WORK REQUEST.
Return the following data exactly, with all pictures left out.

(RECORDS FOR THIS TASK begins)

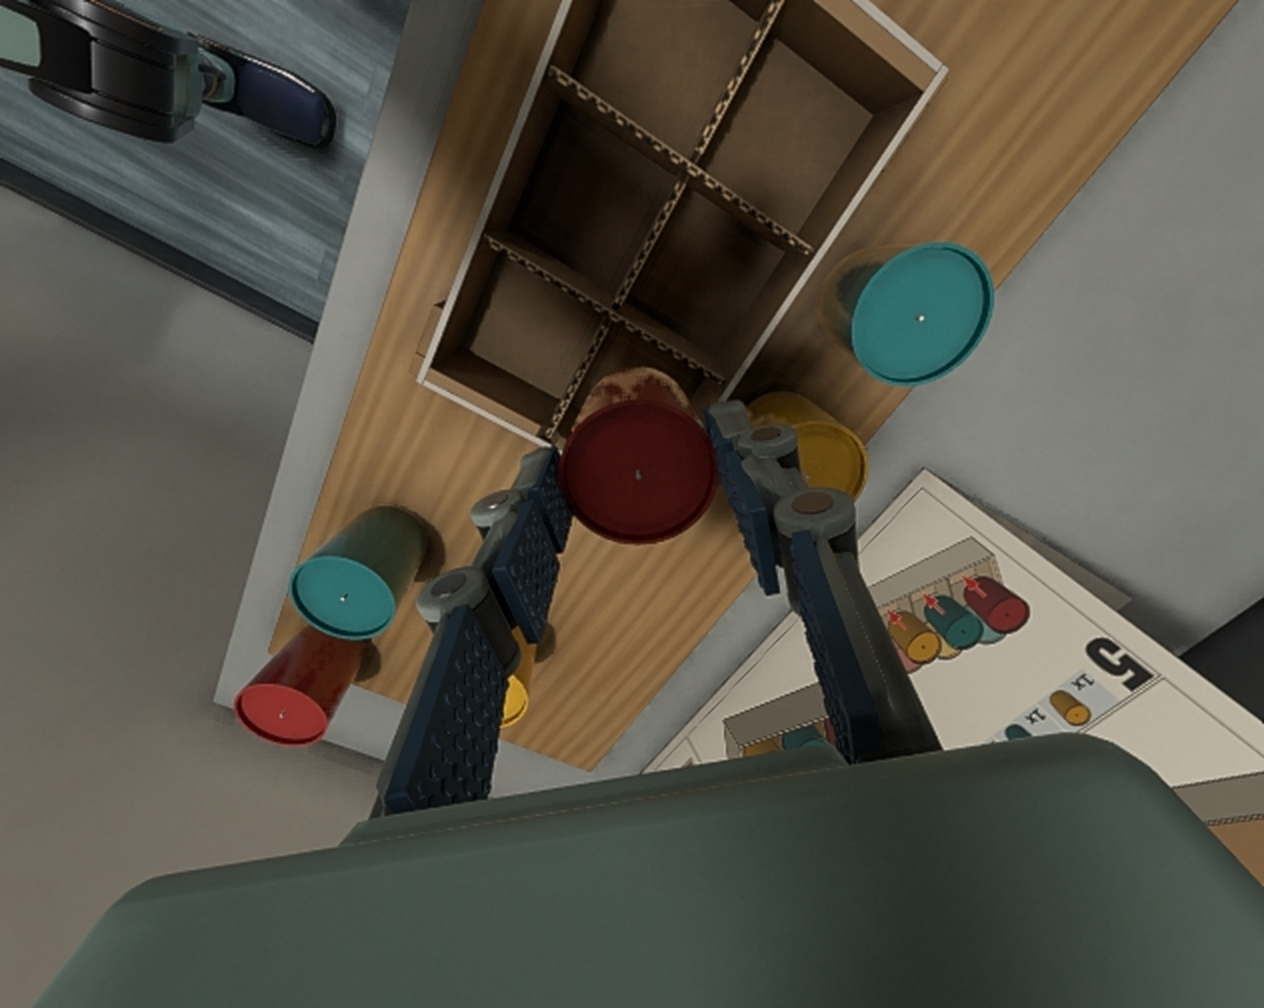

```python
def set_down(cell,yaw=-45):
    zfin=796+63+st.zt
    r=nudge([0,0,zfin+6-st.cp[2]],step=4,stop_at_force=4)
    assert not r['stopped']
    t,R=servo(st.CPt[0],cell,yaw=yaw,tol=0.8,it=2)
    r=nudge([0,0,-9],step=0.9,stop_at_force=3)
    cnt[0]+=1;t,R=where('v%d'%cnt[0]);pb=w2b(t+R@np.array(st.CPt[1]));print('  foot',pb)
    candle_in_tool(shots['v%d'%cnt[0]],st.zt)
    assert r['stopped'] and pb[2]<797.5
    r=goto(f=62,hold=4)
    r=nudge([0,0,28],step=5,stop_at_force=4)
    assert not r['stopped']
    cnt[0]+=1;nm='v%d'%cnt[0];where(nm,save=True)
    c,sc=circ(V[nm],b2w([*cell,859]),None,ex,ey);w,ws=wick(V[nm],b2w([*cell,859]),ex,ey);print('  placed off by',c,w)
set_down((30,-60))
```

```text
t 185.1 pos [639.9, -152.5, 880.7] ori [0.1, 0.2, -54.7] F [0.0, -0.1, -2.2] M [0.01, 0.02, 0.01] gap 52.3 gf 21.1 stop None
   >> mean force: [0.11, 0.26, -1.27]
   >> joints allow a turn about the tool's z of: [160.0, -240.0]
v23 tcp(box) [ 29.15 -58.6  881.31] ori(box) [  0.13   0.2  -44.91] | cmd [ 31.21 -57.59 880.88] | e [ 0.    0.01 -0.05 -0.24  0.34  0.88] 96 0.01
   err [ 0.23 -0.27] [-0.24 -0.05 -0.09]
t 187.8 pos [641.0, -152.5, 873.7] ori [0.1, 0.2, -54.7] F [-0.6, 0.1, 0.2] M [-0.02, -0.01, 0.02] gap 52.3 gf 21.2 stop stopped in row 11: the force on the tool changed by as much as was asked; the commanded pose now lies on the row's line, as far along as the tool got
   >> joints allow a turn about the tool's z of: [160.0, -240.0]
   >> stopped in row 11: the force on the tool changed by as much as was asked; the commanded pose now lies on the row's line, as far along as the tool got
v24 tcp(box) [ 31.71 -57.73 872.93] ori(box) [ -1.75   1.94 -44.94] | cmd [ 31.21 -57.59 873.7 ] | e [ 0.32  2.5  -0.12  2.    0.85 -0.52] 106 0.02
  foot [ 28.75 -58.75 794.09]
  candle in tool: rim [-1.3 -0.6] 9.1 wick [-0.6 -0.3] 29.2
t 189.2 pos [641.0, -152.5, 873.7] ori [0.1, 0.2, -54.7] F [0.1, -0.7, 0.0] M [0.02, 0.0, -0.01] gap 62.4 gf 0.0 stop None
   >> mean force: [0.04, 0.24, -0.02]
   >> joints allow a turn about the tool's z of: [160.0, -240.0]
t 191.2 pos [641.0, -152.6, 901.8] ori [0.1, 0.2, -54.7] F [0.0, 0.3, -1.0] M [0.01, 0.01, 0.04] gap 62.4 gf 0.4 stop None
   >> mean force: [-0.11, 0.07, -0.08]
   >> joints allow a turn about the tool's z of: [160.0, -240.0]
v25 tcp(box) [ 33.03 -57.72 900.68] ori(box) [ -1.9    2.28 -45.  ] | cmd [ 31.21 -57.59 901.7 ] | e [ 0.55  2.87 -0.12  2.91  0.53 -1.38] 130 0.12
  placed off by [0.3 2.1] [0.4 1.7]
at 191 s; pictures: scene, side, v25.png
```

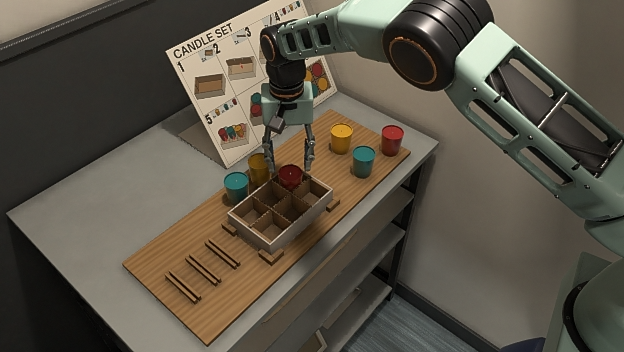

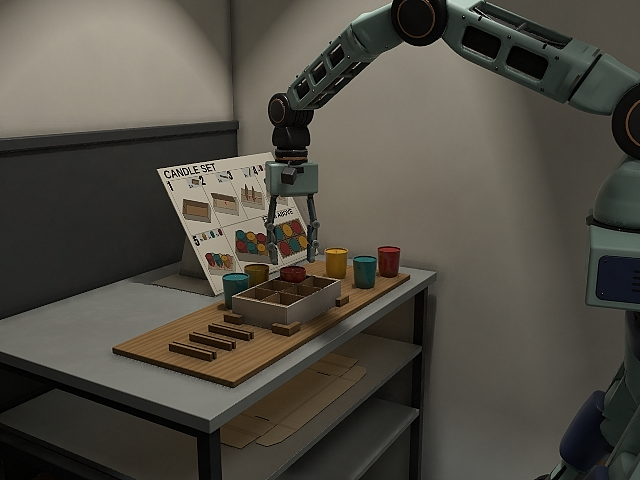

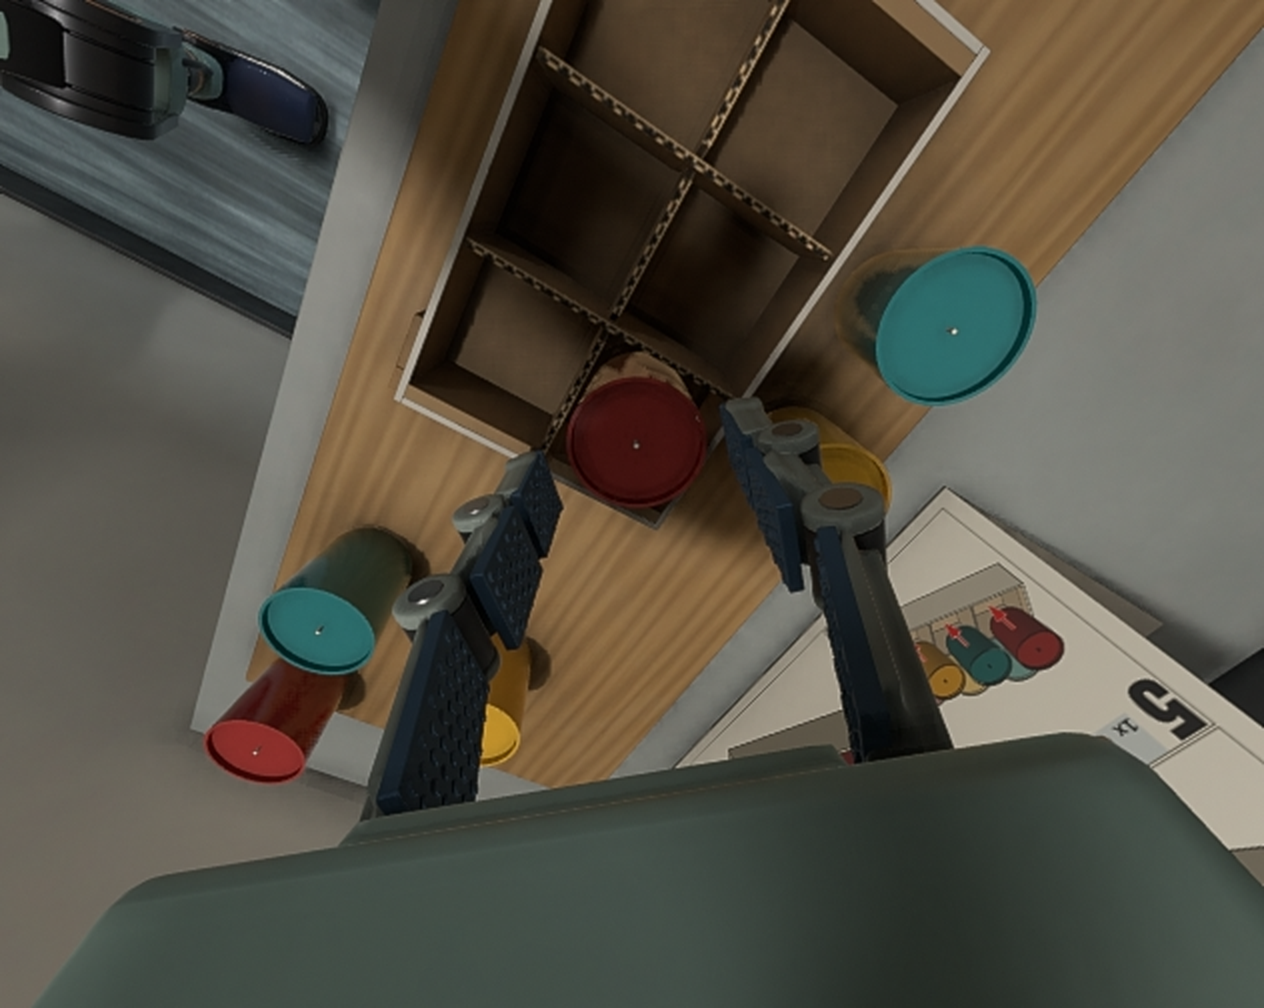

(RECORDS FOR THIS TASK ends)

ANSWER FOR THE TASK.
```python
def set_down(cell,yaw=-45):
    zfin=796+63+st.zt
    r=nudge([0,0,zfin+6-st.cp[2]],step=4,stop_at_force=4)
    assert not r['stopped']
    t,R=servo(st.CPt[0],cell,yaw=yaw,tol=0.8,it=2)
    r=nudge([0,0,-9],step=0.9,stop_at_force=3)
    cnt[0]+=1;t,R=where('v%d'%cnt[0]);pb=w2b(t+R@np.array(st.CPt[1]));print('  foot',pb)
    candle_in_tool(shots['v%d'%cnt[0]],st.zt)
    assert r['stopped'] and pb[2]<797.5
    r=goto(f=62,hold=4)
    r=nudge([0,0,28],step=5,stop_at_force=4)
    assert not r['stopped']
    cnt[0]+=1;nm='v%d'%cnt[0];where(nm,save=True)
    c,sc=circ(V[nm],b2w([*cell,859]),None,ex,ey);w,ws=wick(V[nm],b2w([*cell,859]),ex,ey);print('  placed off by',c,w)
set_down((30,-60))
```

```text
t 185.1 pos [639.9, -152.5, 880.7] ori [0.1, 0.2, -54.7] F [0.0, -0.1, -2.2] M [0.01, 0.02, 0.01] gap 52.3 gf 21.1 stop None
   >> mean force: [0.11, 0.26, -1.27]
   >> joints allow a turn about the tool's z of: [160.0, -240.0]
v23 tcp(box) [ 29.15 -58.6  881.31] ori(box) [  0.13   0.2  -44.91] | cmd [ 31.21 -57.59 880.88] | e [ 0.    0.01 -0.05 -0.24  0.34  0.88] 96 0.01
   err [ 0.23 -0.27] [-0.24 -0.05 -0.09]
t 187.8 pos [641.0, -152.5, 873.7] ori [0.1, 0.2, -54.7] F [-0.6, 0.1, 0.2] M [-0.02, -0.01, 0.02] gap 52.3 gf 21.2 stop stopped in row 11: the force on the tool changed by as much as was asked; the commanded pose now lies on the row's line, as far along as the tool got
   >> joints allow a turn about the tool's z of: [160.0, -240.0]
   >> stopped in row 11: the force on the tool changed by as much as was asked; the commanded pose now lies on the row's line, as far along as the tool got
v24 tcp(box) [ 31.71 -57.73 872.93] ori(box) [ -1.75   1.94 -44.94] | cmd [ 31.21 -57.59 873.7 ] | e [ 0.32  2.5  -0.12  2.    0.85 -0.52] 106 0.02
  foot [ 28.75 -58.75 794.09]
  candle in tool: rim [-1.3 -0.6] 9.1 wick [-0.6 -0.3] 29.2
t 189.2 pos [641.0, -152.5, 873.7] ori [0.1, 0.2, -54.7] F [0.1, -0.7, 0.0] M [0.02, 0.0, -0.01] gap 62.4 gf 0.0 stop None
   >> mean force: [0.04, 0.24, -0.02]
   >> joints allow a turn about the tool's z of: [160.0, -240.0]
t 191.2 pos [641.0, -152.6, 901.8] ori [0.1, 0.2, -54.7] F [0.0, 0.3, -1.0] M [0.01, 0.01, 0.04] gap 62.4 gf 0.4 stop None
   >> mean force: [-0.11, 0.07, -0.08]
   >> joints allow a turn about the tool's z of: [160.0, -240.0]
v25 tcp(box) [ 33.03 -57.72 900.68] ori(box) [ -1.9    2.28 -45.  ] | cmd [ 31.21 -57.59 901.7 ] | e [ 0.55  2.87 -0.12  2.91  0.53 -1.38] 130 0.12
  placed off by [0.3 2.1] [0.4 1.7]
at 191 s; pictures: scene, side, v25.png
```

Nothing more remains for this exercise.